Lesquerella seed compounds called hydroxy fatty acids may be alternatives to those now obtained from imported castor oil to make resins, waxes, lubricating greases, cosmetics and other products, according to ARS lesquerella breeder David A. Dierig at Phoenix, Ariz. America imports castor oil from India, Brazil, the Netherlands, the United Kingdom and Indonesia.
Natural thickeners, made from chemicals on the seed coat, might be used in food processing. The protein-rich meal, left over after oil is removed, may supplement cattle feed.
Breeding Americas L. fendleri with wild relatives may yield offspring that bear bigger seeds with more oil and a higher amount of hydroxy fatty acids. This might boost lesquerella's potential as a profitable new crop for growers in the Southwest.

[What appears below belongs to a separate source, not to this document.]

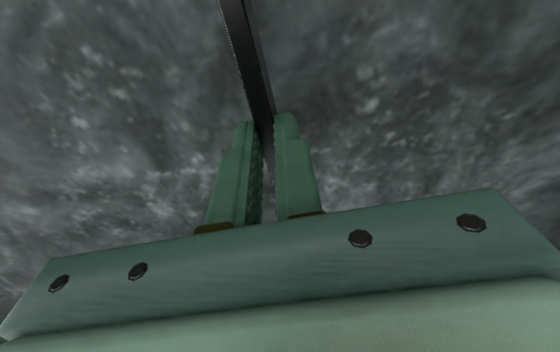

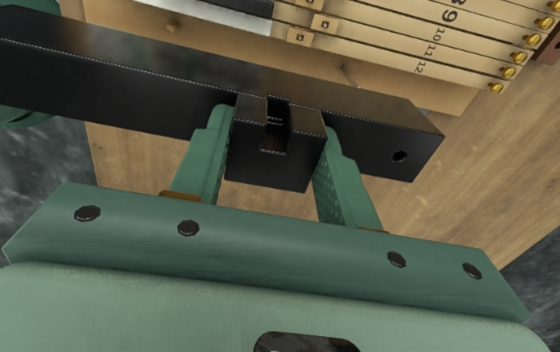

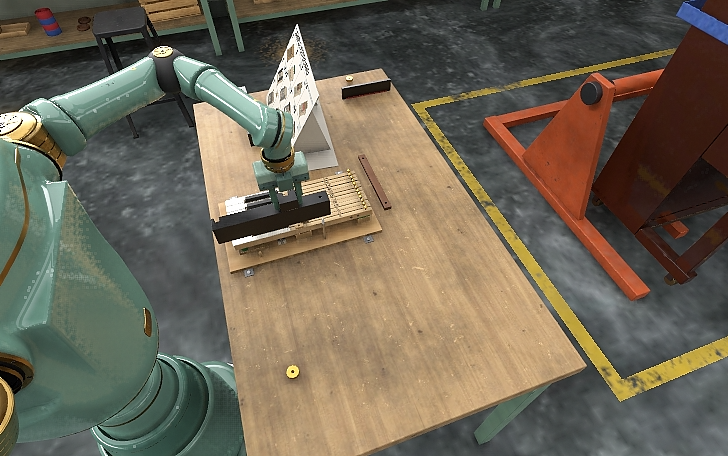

Dierig, along with Andrew M. Salywon of Arizona State University, Tempe, will join colleagues from Mexicos Antonio Narro Agricultural University, Coahuila, on the expeditions to the states of Chihuahua, Coahuila, Durango, Hidalgo, Nuevo León, Oaxaca, Puebla, San Luis Potosí, Tamaulipas and Zacatecas.
Some seed will be planted at test plots in Arizona. Later, a selection of seed harvested from the Arizona plots will be given to a plant gene bank in the U.S. National Plant Germplasm System. The scientists are the first to collect lesquerella from Mexico for the Germplasm System.